If I had time to make every cookie in America’s Test Kitchen The Perfect Cookie (2017), I probably would. Although my coworkers would probably kill me. Or make me buy them new pants. I will, in all likelihood, be purchasing a copy of this book once my library loan runs out (and I’m trying very hard to keep that to a minimum).

Thus, it isn’t shocking that all three of these cookies are from the aforementioned, and all turned out wonderfully.

Pumpkin Whoopie Pies

So here’s the thing: I actually like pumpkin. Not just the fake, Thanksgiving season syrup stuff (and I’m a basic enough bitch to admit I like that too), but actual pumpkin.
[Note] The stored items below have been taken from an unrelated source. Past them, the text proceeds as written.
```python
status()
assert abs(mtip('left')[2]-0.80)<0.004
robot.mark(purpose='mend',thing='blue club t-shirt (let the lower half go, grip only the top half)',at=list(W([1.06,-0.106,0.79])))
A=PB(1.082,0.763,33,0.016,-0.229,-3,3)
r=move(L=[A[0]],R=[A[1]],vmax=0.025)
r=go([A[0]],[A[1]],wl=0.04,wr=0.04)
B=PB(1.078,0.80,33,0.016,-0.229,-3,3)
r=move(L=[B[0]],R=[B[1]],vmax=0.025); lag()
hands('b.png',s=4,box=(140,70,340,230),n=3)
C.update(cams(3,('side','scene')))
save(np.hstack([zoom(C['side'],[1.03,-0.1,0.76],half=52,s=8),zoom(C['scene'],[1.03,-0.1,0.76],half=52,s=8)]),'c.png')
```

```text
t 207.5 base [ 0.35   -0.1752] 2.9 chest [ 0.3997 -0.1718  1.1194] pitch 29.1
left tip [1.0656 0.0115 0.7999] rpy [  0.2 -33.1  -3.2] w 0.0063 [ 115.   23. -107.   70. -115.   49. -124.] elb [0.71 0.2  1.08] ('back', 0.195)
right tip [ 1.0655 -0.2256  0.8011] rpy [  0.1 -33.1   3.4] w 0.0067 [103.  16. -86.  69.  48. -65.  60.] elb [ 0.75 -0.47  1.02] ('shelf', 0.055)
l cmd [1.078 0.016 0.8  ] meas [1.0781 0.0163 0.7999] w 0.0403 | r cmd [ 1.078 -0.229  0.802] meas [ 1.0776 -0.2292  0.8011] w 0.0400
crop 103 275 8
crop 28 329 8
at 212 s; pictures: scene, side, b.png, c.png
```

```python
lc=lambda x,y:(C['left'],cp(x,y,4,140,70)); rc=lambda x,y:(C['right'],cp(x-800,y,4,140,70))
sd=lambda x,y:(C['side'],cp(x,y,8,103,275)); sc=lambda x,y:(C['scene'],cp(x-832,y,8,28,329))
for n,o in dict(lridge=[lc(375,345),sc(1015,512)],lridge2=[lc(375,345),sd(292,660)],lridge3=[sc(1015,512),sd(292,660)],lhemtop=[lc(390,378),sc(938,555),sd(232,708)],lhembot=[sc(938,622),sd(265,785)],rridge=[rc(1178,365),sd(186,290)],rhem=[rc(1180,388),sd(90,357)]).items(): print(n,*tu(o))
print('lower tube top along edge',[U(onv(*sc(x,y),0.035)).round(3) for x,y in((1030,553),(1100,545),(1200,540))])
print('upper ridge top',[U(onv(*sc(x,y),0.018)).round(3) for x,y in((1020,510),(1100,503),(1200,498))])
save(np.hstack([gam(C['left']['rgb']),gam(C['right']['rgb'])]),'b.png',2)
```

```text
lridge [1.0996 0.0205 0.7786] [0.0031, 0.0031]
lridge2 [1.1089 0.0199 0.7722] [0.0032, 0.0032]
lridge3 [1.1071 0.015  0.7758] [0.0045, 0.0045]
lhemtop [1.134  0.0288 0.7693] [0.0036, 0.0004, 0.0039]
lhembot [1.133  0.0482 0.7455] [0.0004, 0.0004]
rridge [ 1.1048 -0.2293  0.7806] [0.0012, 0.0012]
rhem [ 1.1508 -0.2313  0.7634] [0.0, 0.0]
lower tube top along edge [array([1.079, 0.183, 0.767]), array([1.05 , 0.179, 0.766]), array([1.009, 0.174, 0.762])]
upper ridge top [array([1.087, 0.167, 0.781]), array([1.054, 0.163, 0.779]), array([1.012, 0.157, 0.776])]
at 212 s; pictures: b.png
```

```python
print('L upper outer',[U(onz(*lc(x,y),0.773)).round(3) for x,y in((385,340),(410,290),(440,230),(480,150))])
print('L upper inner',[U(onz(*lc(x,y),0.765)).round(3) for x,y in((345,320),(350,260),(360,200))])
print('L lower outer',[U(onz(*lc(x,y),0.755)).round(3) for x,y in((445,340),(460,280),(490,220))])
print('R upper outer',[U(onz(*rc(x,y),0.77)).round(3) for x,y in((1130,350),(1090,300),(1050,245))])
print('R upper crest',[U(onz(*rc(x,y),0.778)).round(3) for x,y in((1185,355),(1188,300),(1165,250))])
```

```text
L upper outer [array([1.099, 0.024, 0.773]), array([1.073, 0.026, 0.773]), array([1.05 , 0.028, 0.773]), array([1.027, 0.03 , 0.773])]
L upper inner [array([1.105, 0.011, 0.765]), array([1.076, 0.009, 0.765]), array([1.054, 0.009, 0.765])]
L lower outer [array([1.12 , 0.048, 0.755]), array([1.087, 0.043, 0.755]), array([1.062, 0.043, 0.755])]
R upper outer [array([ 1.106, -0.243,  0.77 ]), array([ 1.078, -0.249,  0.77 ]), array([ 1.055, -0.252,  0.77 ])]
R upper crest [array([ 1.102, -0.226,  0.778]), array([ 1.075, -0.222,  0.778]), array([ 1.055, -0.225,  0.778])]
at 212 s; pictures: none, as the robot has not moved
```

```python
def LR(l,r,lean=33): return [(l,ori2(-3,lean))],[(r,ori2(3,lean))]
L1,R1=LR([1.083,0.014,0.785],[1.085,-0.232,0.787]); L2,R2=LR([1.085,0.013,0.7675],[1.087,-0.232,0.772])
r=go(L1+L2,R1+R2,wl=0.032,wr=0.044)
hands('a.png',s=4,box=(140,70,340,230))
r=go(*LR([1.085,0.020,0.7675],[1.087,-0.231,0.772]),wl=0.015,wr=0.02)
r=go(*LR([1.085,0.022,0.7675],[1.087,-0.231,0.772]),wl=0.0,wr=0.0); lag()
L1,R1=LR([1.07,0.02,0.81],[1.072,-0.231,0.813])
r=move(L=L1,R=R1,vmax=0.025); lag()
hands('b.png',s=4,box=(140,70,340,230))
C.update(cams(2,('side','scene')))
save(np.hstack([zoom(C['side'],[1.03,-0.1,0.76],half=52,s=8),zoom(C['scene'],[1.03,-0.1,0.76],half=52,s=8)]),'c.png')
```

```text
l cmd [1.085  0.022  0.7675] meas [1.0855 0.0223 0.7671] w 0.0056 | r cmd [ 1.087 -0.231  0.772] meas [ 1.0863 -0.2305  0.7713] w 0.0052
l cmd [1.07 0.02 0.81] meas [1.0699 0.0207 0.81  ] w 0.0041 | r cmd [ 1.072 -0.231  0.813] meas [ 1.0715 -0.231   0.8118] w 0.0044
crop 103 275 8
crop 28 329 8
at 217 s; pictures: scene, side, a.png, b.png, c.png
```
When we lived in Portland, as with the mushrooms I mentioned in 100 New Recipes Week #4, I loved going to the farmer’s market to check out the varietals and talking to the growers about the best ways to use each of them. Kabocha, technically a squash but sweeter than butternut or acorn, ended up being my favorite and can be used in almost everything from Thai curry to pie. But they’re tragically difficult to find on the East coast.

All that to say, I’ll grab any chance I can find to try recipes that utilize this much maligned, oft-abused gourd in ways that show off its true potential. By true potential, I mean in a manner in which you can actually taste it, something this lovely, little sandwich cookie does. Not too sweet, utilizing cinnamon, allspice, and cloves, which enhance the earthiness and richness of pumpkin rather than covering it, and adding the perfect accompaniment of cream cheese frosting. I ate several of these after they were done, which, as I’ve mentioned, isn’t something I usually do.

And you can skip the pastry bag; I used a 2 tablespoon cookie scoop to measure these out onto the pan, and it worked just fine.

Chocolate Sugar Cookies

Sugar cookies are usually a production. You make the dough. You put them in the fridge. You wait. You roll and cut or slice. You put them back in the fridge. You bake. You decorate. Even I get impatient, and the kids? Forget it.

So when I let Zora pick cookies for us to make and she flipped through the book and said, “Chocolate Sugar Cookies,” I almost said no.

Good news, cookies lovers: these are the easiest sugar cookies ever and they’re chocolate. I had never made chocolate sugar cookies before. I hadn’t even considered it. Why? No idea. But they go right from mixer bowl to pan to oven with no fridge time and they come out perfectly. Additionally: rolling things in sugar only makes them better. Natural law.

Confession: I left the butter out to soften and whipped it very well but didn’t melt it because I didn’t feel like washing another bowl. It didn’t seem to matter.

Chocolate Chunk Oatmeal Cookies with Pecans and Dried Cherries

Jamie and I have taken to asking many of the folks we speak to on The Great Big Beautiful Podcast if they have a favorite cookie in order to spark our own baking inspiration. When we spoke to author Ronald Smith, he cited a well-made oatmeal raisin as his top choice, so I searched The Perfect Cookie for a recipe. The only one I could find is gluten-free, to which I’m not opposed but for which I didn’t have the proper ingredients. Gluten-free baking requires the proper ingredients (I discovered this the one time I tried it and ended up with, after three hours in the oven, a pool of oil with apples and burned bits of flour substitute floating in it rather than an apple cake). What I did find, however, was the aforementioned.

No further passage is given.